Lora turned her head in an attempt to see out into the clearing where her people were unpacking and milling about. Many were obviously entranced by the fairies, and from what Rowena could make out, they were not scared.

“They are all making huge sacrifices to defend this forest. Many of them left family behind, and some do not expect to return. Even I cannot understand how so many could have hidden their true feelings for so long,” Lora said, turning to look between Rowena and Silna. “They’ve been told for years that magic-users are evil, but they are here to fight for you. Vance is doing his best, but they need to be shown the reason they’re here. ”

Rowena nodded slowly, looking down and sighing once again.

“What does she say?” Sa’nengal asked.

“They’re here to fight for us,” Rowena replied, canting her head to look up at him.

Sa’nengal looked outward again, not looking entirely convinced of Rowena’s words.

“If you cannot follow through with our leader’s orders, I suggest you return to the cover of your home,” Tey’ven stated.

The tension between the two was thick, but Rowena’s thoughts were once again broken when Dolen stepped closer to her. She watched a section of his white hair fall over her shoulder as he leaned his head close to hers.

“Ta’llevny will greet them,” he said softly, obviously not wanting to interrupt the conversation.
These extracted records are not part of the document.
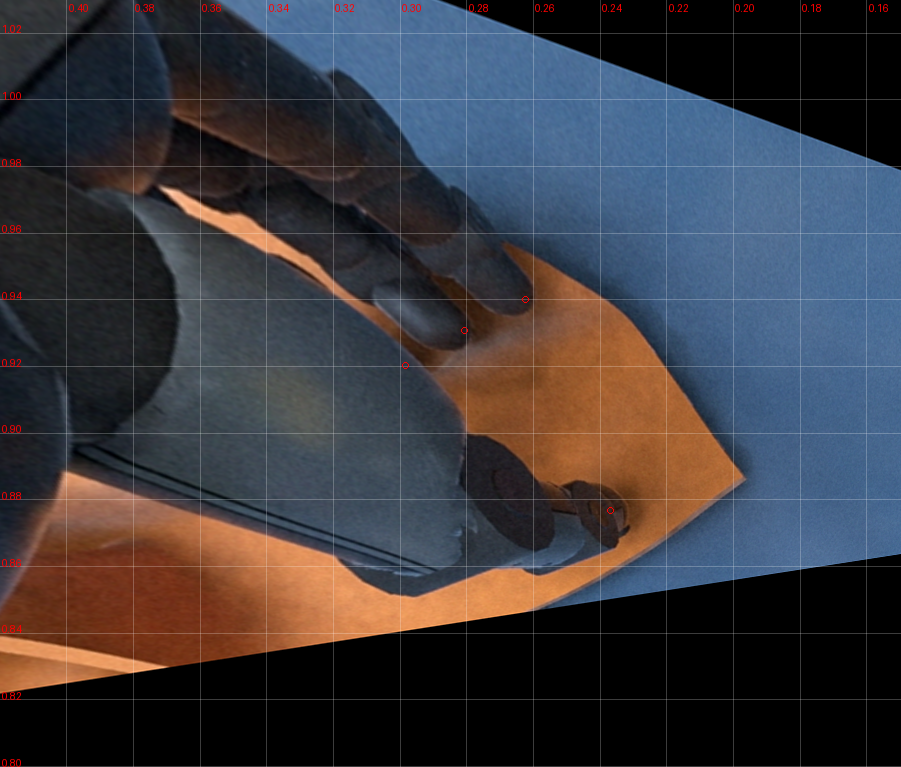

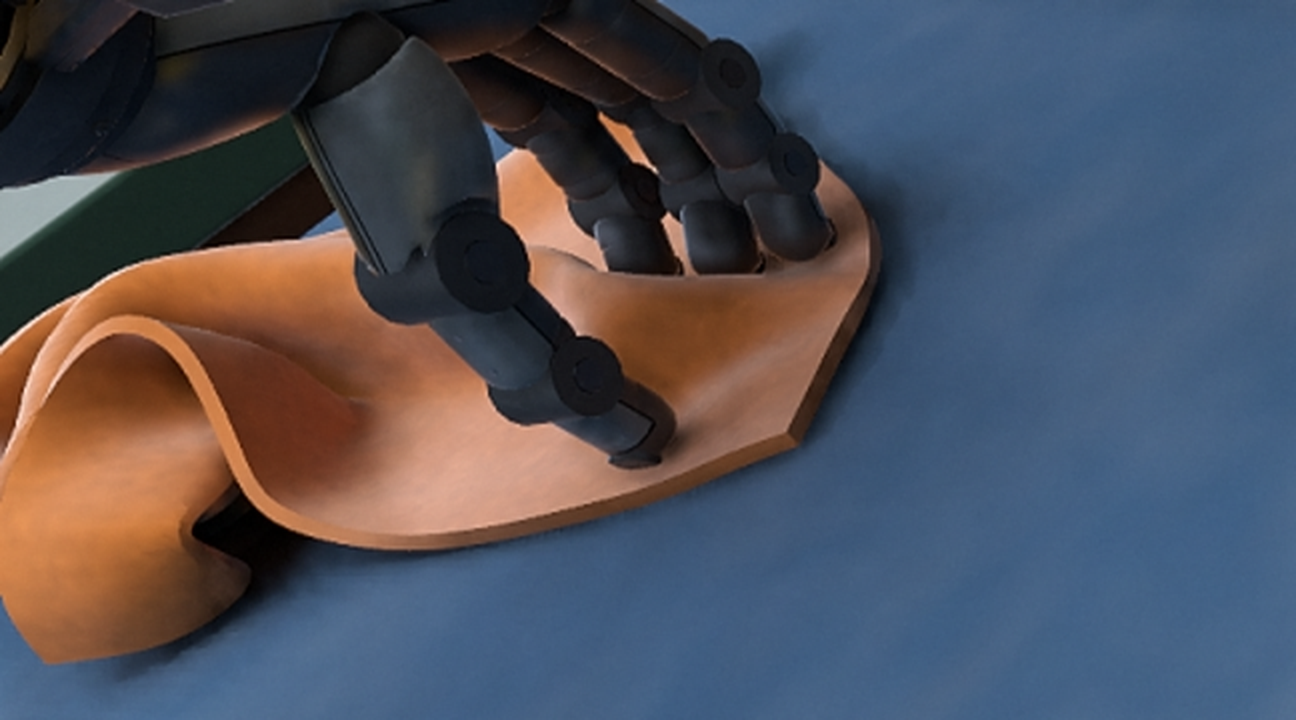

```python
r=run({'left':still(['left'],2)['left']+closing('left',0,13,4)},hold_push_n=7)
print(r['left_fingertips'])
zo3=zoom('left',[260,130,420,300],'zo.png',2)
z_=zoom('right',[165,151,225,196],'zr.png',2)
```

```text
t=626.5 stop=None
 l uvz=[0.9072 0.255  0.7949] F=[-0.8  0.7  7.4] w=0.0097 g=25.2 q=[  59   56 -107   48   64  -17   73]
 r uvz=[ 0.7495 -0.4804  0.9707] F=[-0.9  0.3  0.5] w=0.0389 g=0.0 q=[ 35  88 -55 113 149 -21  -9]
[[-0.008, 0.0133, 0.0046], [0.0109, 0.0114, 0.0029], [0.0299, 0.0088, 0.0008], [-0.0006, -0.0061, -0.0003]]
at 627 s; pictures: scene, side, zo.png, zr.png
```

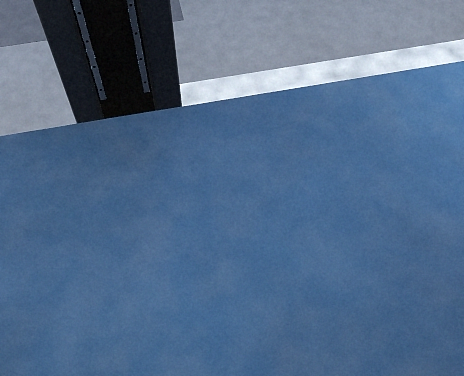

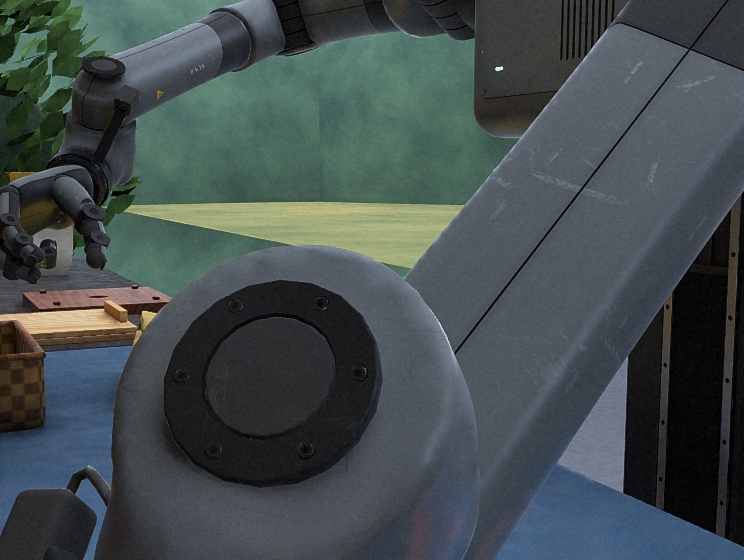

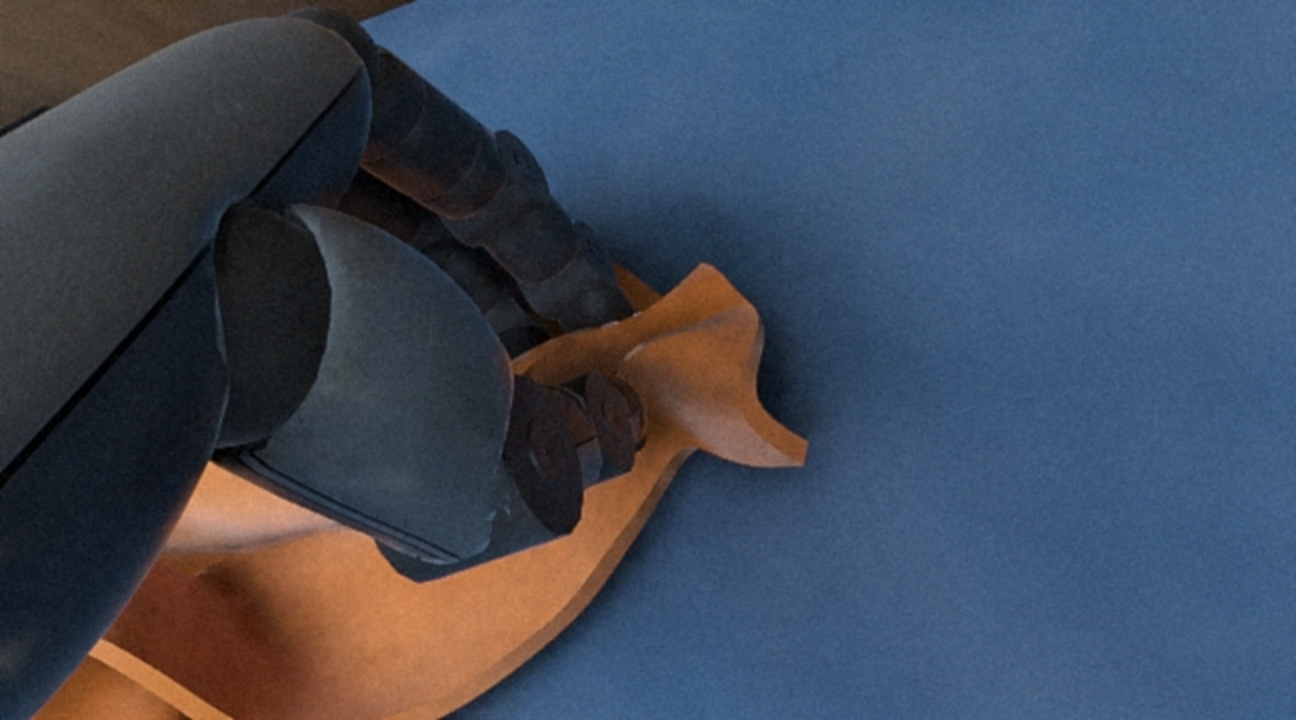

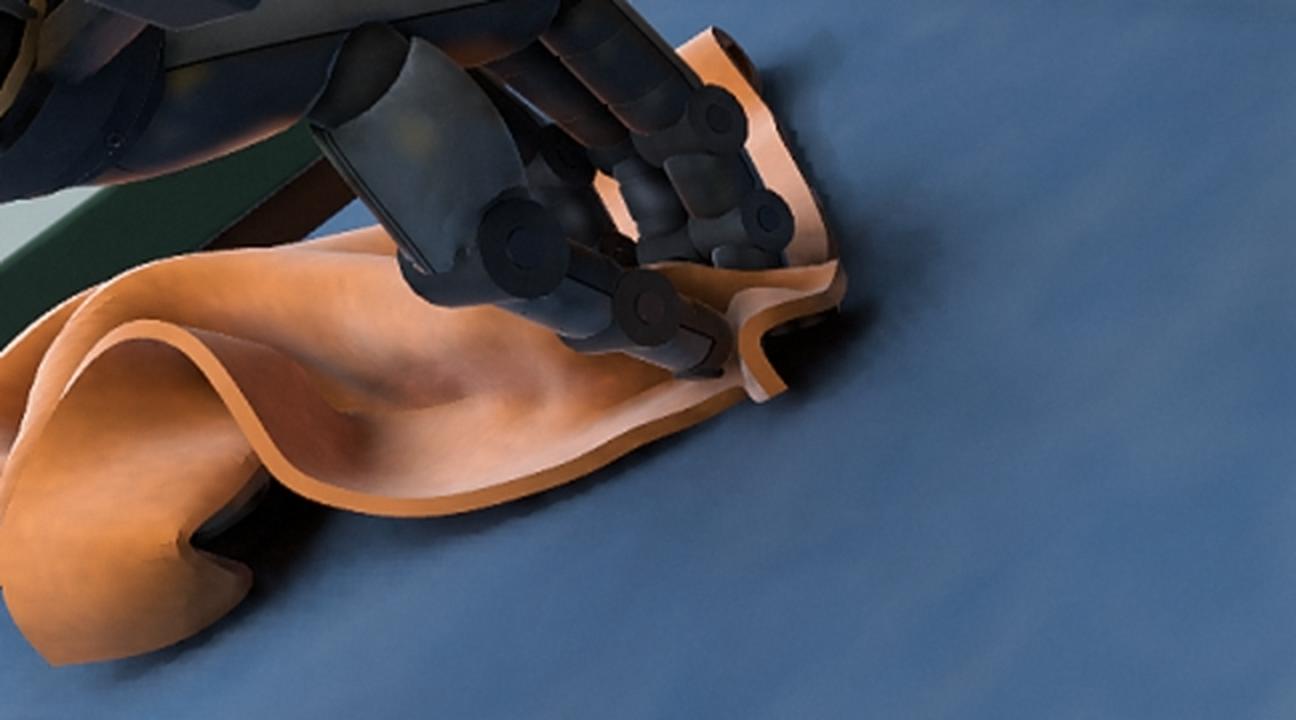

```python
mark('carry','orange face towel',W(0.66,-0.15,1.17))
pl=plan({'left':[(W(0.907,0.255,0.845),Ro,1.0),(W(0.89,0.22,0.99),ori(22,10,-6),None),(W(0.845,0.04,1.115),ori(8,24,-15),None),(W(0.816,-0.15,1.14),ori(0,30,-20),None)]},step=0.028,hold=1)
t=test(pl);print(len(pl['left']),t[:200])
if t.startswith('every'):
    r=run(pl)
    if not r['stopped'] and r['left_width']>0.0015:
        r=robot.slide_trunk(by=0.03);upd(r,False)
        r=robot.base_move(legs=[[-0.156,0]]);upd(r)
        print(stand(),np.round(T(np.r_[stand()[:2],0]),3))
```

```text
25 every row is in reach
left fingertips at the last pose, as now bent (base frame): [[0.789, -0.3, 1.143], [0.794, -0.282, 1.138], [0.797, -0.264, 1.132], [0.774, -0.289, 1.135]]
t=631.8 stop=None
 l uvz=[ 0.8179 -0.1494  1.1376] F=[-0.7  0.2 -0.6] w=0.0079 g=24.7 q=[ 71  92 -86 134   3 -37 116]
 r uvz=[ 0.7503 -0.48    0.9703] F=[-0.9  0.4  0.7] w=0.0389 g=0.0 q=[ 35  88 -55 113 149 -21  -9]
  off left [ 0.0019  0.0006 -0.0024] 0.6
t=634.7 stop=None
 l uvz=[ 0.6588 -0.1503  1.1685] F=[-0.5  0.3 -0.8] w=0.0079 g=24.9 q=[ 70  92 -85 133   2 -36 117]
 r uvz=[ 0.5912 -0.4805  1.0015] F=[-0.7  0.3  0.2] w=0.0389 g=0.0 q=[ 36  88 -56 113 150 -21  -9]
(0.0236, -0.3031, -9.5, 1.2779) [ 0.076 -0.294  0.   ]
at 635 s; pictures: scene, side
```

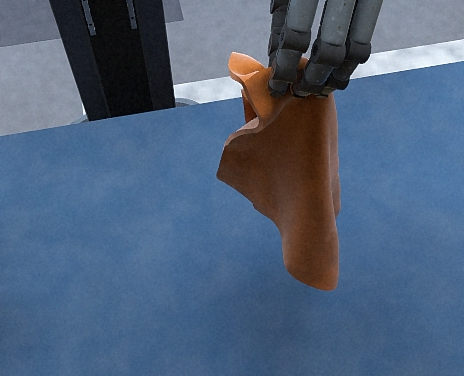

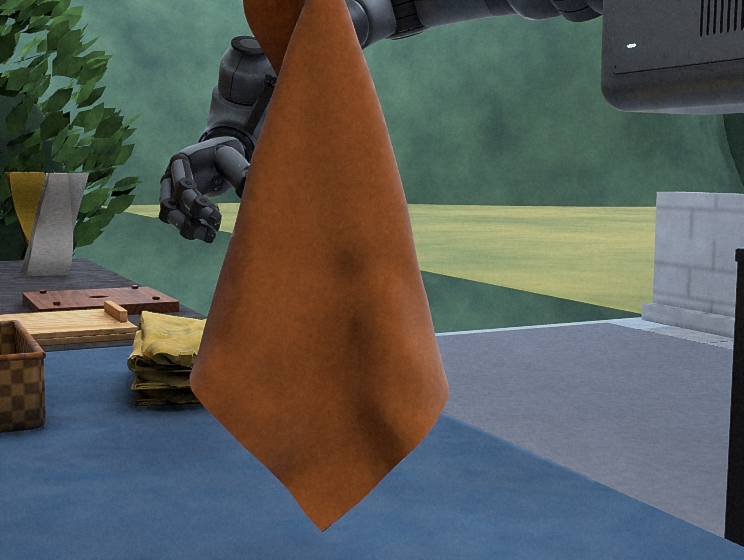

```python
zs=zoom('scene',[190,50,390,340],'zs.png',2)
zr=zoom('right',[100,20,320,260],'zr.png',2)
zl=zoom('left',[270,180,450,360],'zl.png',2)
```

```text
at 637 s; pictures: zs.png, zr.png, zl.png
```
Rowena’s eyes widened as she looked backward, watching for a sign that his words were true. It did not take long. Fairy light brightened the trees as another group approached, and she realized that Dolen had been right. Snowsong must have sent him an image of Ta’llevny, surrounded by the glowing fairyfolk as he walked through the trees to the forest’s edge.

Sa’nengal and Tey’ven had given up their verbal argument, but the tension was still prevalent.The group stood quietly, and Lora put her hand to her mouth as she finally saw what the rest of them were seeing.

“You are the chosen emmisary?” Ta’llevny asked, sending the human visitor a kind look.

Lora, for all her obvious nerves, nodded and curtsied as her culture had taught.

“Loralyn Callahan of White Phoenix,” she answered.

“I am Ta’llevny of Tarragon Forest. I hope that we are well met,” he said, moving forward. “Unfortunately, it does not appear that we have much time.

To her credit, Lora did well in simply taking the great leader’s offered arm and moving forward toward the boundary. When Rowena herself had first seen Ta’llevny, she had been struck dumb with surprise by his appearance. One did not often see elves with branches growing intertwined with their hair, and his odd eyes were even more daunting. Still, Lora held herself in perfect manner as they walked.

Tey’ven and Sa’nengal flanked their leader, and two other of the esteemed riders appeared behind them. The fairies surrounded them in a writhing cloud of light and color. Silna stepped up to her side, and she felt Dolen close at her back as they watched the small procession leave. Rowena caught motion in her peripheral view, and noticed that more than just their small group had arrived for the meeting. Various elves were staring wide-eyed from the shadows, inching forward as spooked deer might.

Rowena took in a breath and turned, smiling and offering her hand to Dolen.

“Shall we follow?” she asked, looking between her sister and Dolen.

Silna looked resolved and nodded once, and Dolen did the same, though he hesitated before taking her hand. It was amusing to watch, but he would have to get used to it. After all, they had entered into a formal courtship just a few hours earlier. Rowena twined her fingers carefully with his before turning to move after Ta’llevny.

Flanked by the two she held most dear, Rowena stepped over the Tarragon border and bore witness to an event that would go down in the history books.